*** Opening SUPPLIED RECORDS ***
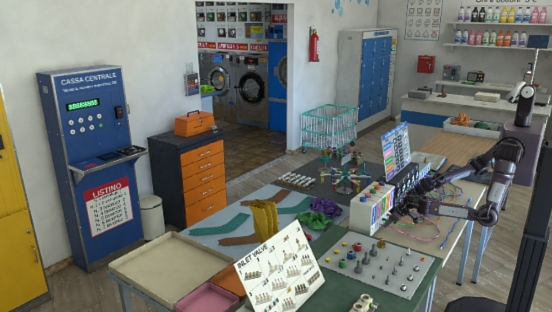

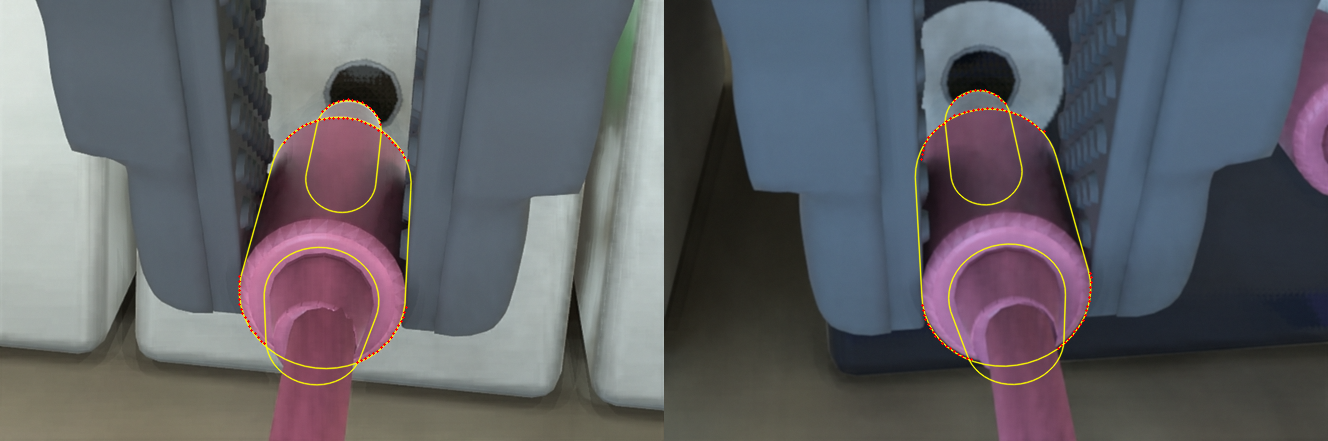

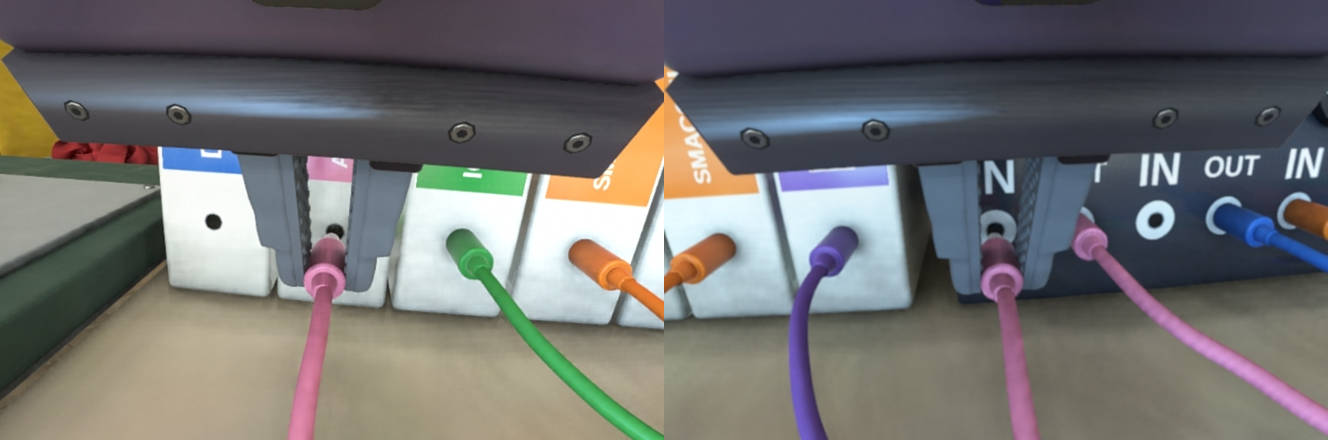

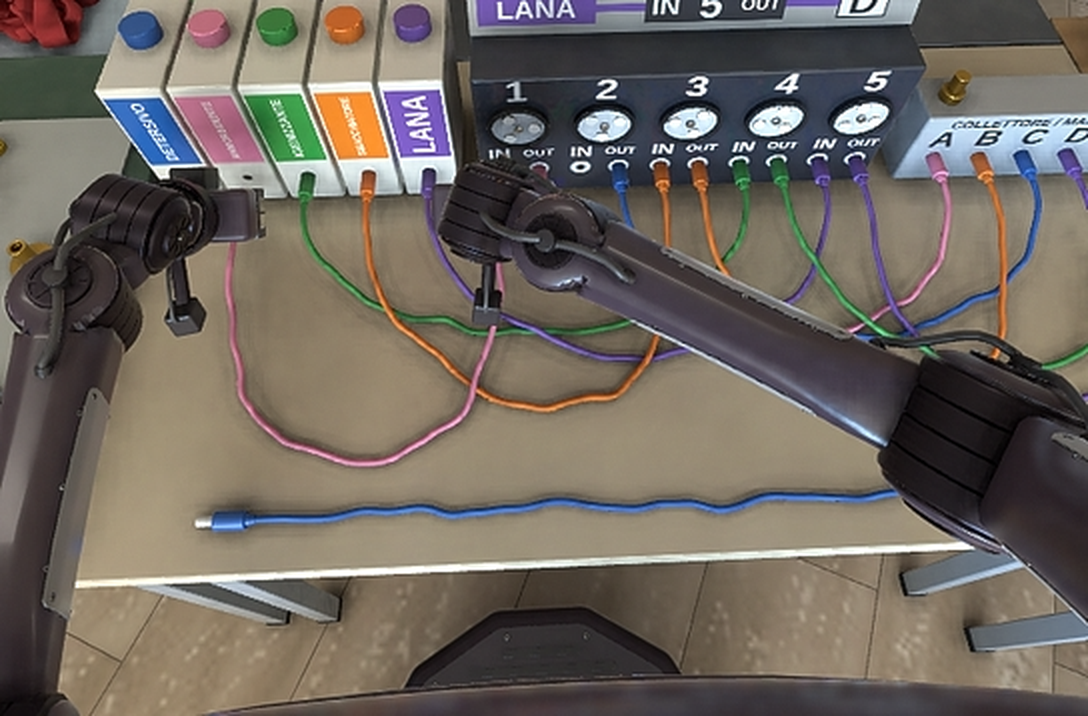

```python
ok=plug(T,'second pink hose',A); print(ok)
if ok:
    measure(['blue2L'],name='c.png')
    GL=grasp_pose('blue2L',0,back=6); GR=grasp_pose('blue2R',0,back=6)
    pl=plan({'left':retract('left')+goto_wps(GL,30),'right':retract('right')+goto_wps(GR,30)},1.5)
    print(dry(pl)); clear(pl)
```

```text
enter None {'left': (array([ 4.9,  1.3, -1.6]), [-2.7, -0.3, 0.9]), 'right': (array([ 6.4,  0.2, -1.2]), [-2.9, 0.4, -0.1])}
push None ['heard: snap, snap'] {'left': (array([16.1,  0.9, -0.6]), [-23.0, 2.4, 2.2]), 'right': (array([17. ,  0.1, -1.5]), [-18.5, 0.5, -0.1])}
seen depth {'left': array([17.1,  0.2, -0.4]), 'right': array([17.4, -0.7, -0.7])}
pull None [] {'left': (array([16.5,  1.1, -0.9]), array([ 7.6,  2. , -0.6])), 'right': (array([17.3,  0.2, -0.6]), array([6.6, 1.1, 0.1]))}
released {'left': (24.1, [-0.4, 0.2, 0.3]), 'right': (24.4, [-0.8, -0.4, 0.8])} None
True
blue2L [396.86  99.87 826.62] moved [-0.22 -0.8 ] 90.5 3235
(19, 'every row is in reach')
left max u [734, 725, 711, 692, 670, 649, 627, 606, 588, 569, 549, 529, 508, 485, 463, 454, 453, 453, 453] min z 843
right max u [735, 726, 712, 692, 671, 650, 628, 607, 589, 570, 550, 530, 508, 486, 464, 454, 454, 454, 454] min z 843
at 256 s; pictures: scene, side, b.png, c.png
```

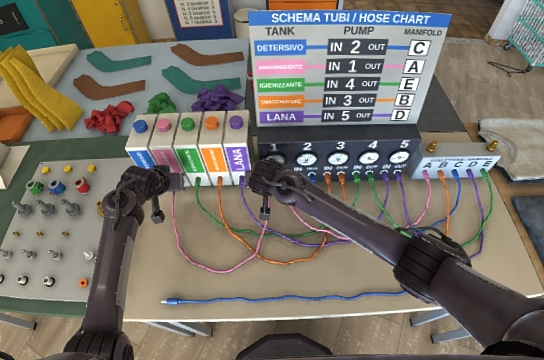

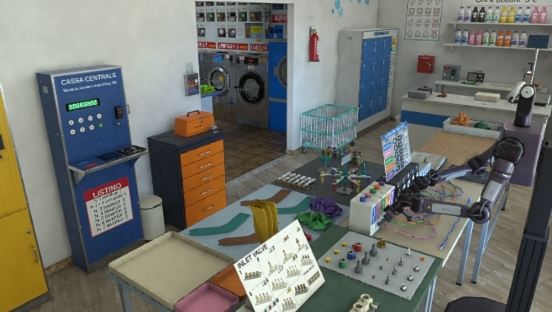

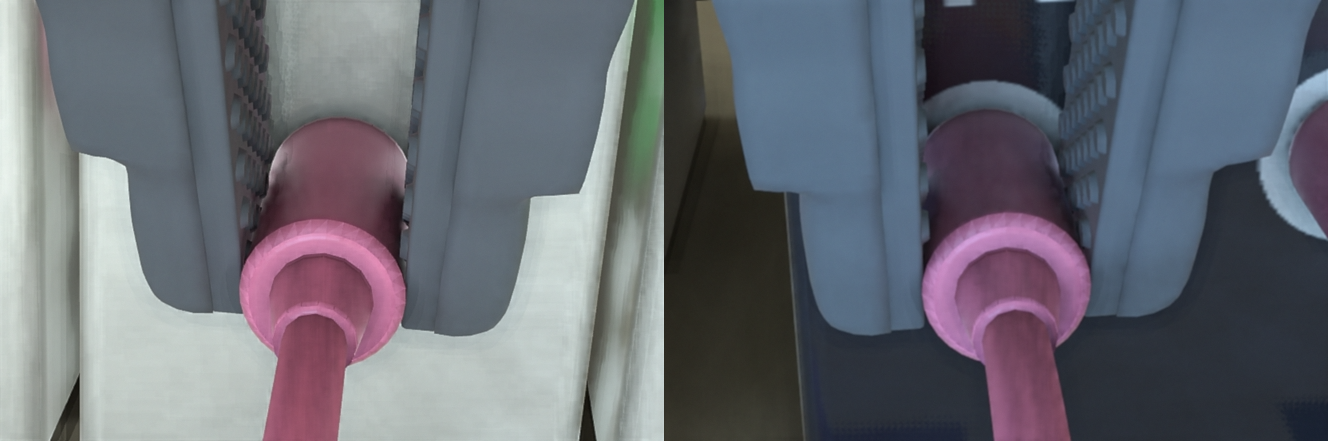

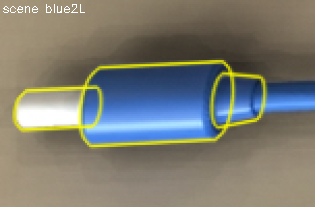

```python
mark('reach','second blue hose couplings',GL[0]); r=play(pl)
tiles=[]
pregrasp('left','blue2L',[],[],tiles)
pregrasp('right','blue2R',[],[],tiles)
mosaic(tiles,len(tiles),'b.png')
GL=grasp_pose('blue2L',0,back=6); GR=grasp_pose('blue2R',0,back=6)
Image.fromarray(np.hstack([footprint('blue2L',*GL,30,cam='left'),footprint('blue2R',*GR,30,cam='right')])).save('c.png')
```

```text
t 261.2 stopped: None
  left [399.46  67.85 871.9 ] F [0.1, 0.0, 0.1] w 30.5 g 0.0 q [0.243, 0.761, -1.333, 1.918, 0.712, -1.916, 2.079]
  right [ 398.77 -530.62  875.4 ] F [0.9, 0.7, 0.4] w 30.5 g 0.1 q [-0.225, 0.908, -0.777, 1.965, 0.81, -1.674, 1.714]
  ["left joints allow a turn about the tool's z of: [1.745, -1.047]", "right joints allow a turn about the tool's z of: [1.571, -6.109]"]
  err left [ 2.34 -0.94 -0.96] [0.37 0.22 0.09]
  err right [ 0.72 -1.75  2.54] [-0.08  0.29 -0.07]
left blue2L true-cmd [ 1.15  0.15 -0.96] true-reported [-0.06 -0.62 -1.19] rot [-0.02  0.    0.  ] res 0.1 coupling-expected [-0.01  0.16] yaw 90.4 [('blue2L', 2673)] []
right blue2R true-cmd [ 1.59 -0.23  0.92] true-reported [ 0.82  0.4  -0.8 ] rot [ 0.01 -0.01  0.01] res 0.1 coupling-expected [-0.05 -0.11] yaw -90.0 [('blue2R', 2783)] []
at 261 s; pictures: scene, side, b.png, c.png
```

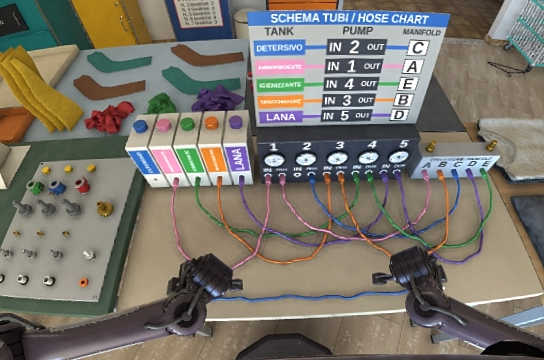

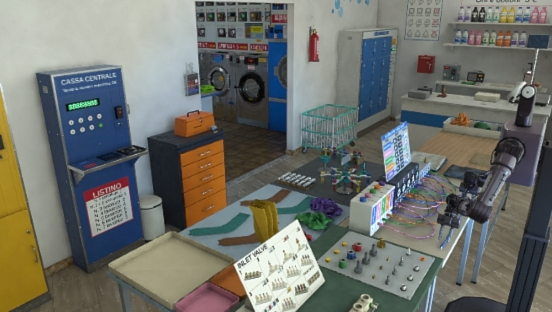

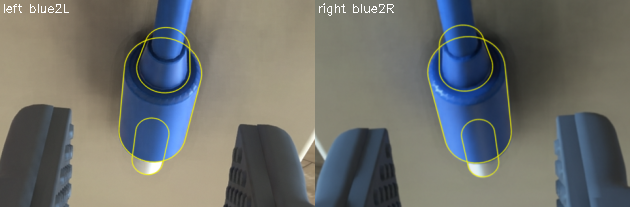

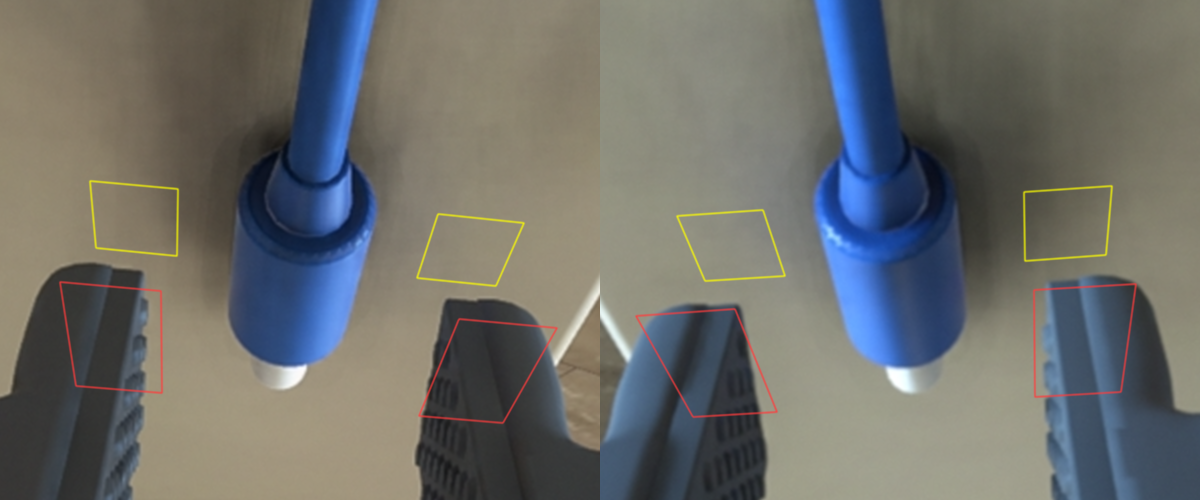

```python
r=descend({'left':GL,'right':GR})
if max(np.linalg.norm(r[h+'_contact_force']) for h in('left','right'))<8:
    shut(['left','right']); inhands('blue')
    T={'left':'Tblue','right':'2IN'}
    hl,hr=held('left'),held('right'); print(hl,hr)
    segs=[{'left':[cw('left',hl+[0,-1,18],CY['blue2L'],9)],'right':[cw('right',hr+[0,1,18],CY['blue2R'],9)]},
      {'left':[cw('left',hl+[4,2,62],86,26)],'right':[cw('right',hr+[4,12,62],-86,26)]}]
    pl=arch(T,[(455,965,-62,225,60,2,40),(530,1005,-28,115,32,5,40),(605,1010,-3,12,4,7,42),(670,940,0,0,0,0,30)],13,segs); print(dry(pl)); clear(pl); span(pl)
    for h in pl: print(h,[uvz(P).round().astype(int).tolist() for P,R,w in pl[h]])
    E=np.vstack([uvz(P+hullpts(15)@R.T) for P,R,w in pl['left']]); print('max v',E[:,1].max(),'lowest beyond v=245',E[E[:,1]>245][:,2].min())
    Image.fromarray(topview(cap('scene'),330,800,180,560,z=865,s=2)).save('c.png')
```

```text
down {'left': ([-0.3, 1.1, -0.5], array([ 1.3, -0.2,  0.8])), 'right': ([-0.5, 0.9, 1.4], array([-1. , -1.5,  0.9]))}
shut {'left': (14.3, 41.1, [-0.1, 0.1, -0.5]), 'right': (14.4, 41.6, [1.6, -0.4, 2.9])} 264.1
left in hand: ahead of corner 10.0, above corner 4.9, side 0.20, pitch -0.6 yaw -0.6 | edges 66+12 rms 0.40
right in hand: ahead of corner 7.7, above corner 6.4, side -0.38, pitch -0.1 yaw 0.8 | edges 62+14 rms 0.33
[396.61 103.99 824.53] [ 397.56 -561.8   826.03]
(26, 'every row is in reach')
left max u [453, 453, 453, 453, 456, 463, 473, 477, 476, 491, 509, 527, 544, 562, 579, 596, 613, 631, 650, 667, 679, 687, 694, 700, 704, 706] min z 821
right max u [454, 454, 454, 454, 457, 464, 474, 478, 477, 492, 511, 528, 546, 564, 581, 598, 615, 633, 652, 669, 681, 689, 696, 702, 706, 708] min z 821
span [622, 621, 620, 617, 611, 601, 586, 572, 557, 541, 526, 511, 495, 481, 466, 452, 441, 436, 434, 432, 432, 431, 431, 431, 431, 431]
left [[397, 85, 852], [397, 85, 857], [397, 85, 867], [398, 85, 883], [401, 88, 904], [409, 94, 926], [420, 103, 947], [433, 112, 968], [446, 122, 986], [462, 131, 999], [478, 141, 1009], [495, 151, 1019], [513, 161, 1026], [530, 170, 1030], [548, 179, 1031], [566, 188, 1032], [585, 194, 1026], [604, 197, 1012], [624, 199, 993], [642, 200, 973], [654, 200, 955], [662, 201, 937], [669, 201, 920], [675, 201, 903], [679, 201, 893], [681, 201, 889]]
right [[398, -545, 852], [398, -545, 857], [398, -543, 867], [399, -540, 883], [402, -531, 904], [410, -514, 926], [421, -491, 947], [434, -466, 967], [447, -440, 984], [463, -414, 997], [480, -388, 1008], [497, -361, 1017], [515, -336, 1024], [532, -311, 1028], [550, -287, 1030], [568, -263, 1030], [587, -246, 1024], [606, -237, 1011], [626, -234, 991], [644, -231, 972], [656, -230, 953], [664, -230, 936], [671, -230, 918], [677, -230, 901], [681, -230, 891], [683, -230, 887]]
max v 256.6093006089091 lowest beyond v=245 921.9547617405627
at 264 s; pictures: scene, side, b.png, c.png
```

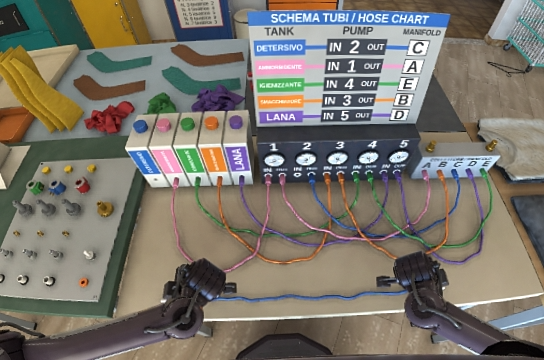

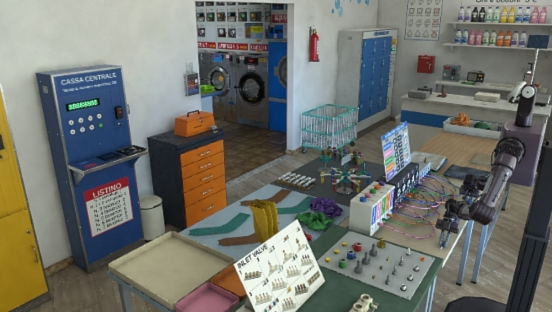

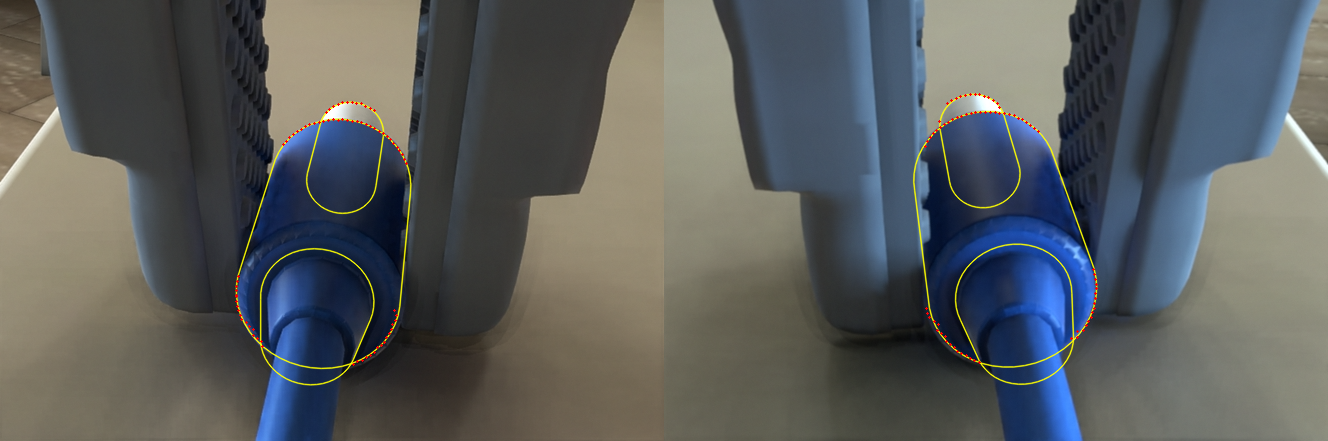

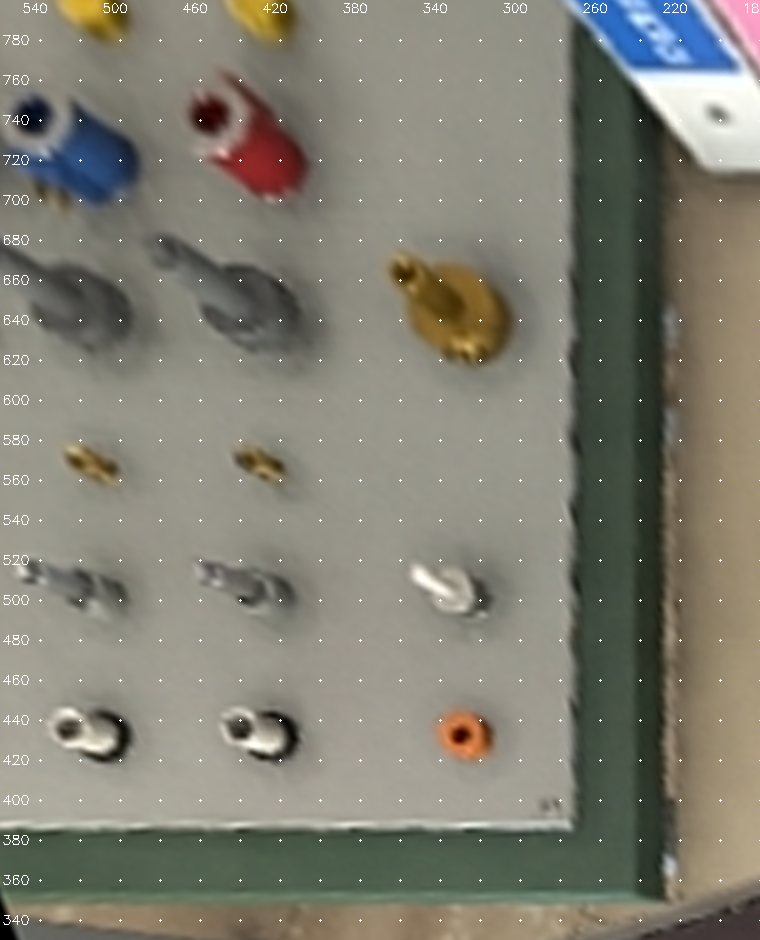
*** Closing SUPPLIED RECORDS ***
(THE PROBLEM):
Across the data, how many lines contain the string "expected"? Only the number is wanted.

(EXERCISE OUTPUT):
2